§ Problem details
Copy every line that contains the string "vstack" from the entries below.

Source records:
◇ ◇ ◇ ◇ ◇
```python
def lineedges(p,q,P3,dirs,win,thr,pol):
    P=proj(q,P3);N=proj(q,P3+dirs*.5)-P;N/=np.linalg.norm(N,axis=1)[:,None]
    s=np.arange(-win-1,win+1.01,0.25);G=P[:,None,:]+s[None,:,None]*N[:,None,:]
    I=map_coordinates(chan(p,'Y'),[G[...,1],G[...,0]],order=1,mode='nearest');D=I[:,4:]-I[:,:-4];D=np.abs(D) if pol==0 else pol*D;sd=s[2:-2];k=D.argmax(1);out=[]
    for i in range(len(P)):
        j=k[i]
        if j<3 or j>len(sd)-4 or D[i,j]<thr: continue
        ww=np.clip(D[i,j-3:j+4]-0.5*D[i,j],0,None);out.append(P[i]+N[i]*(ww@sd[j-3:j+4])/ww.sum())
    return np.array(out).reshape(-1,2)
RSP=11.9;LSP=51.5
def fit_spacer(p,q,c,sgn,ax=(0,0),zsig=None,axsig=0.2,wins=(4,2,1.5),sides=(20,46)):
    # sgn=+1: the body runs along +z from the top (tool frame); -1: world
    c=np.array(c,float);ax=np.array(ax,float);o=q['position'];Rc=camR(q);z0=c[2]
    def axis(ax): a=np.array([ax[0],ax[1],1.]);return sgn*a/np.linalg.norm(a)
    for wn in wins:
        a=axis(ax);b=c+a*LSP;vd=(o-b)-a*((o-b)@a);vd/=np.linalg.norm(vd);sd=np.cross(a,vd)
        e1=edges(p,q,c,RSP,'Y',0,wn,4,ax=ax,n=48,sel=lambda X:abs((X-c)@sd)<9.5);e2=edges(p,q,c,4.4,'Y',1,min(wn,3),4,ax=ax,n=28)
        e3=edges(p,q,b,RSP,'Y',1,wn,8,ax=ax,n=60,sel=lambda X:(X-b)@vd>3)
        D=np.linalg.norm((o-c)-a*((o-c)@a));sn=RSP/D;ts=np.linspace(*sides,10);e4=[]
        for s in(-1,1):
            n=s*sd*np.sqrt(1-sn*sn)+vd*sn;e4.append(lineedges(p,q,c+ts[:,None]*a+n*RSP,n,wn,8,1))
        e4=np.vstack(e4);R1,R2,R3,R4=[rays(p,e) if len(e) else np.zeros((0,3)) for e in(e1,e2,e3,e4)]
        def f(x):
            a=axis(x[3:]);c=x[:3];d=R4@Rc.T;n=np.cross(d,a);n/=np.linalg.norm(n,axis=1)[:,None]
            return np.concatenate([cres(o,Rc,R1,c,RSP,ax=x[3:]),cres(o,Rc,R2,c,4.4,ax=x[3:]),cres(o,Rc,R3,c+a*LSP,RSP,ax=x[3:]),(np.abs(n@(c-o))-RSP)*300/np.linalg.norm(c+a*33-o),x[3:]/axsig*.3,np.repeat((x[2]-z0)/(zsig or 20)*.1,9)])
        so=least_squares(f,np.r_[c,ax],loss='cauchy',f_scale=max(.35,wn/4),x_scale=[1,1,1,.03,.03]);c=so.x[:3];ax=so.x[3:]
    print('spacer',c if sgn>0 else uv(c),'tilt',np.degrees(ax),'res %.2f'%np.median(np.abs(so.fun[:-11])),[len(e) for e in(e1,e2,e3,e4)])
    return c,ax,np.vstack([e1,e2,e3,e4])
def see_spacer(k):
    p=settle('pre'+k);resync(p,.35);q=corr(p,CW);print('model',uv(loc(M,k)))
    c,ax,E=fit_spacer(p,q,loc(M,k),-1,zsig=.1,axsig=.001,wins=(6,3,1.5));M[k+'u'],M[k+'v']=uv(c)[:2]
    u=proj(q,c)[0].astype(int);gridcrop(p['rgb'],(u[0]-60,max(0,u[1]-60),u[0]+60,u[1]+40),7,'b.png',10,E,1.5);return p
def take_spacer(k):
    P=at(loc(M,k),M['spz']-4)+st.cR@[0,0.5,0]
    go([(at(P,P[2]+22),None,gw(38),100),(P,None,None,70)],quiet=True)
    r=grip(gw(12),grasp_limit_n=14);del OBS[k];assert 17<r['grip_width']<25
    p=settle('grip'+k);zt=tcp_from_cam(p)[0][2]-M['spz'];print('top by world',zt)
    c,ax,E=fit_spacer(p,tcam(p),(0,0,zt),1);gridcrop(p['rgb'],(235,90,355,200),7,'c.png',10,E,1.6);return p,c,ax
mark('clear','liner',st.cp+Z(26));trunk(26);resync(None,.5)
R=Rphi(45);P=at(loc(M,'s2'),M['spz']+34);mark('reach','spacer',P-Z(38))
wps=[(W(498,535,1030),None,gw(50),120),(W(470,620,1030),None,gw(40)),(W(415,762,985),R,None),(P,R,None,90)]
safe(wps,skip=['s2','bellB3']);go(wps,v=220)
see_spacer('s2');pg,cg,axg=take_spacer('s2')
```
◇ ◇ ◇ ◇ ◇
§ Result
        e4=np.vstack(e4);R1,R2,R3,R4=[rays(p,e) if len(e) else np.zeros((0,3)) for e in(e1,e2,e3,e4)]
    return c,ax,np.vstack([e1,e2,e3,e4])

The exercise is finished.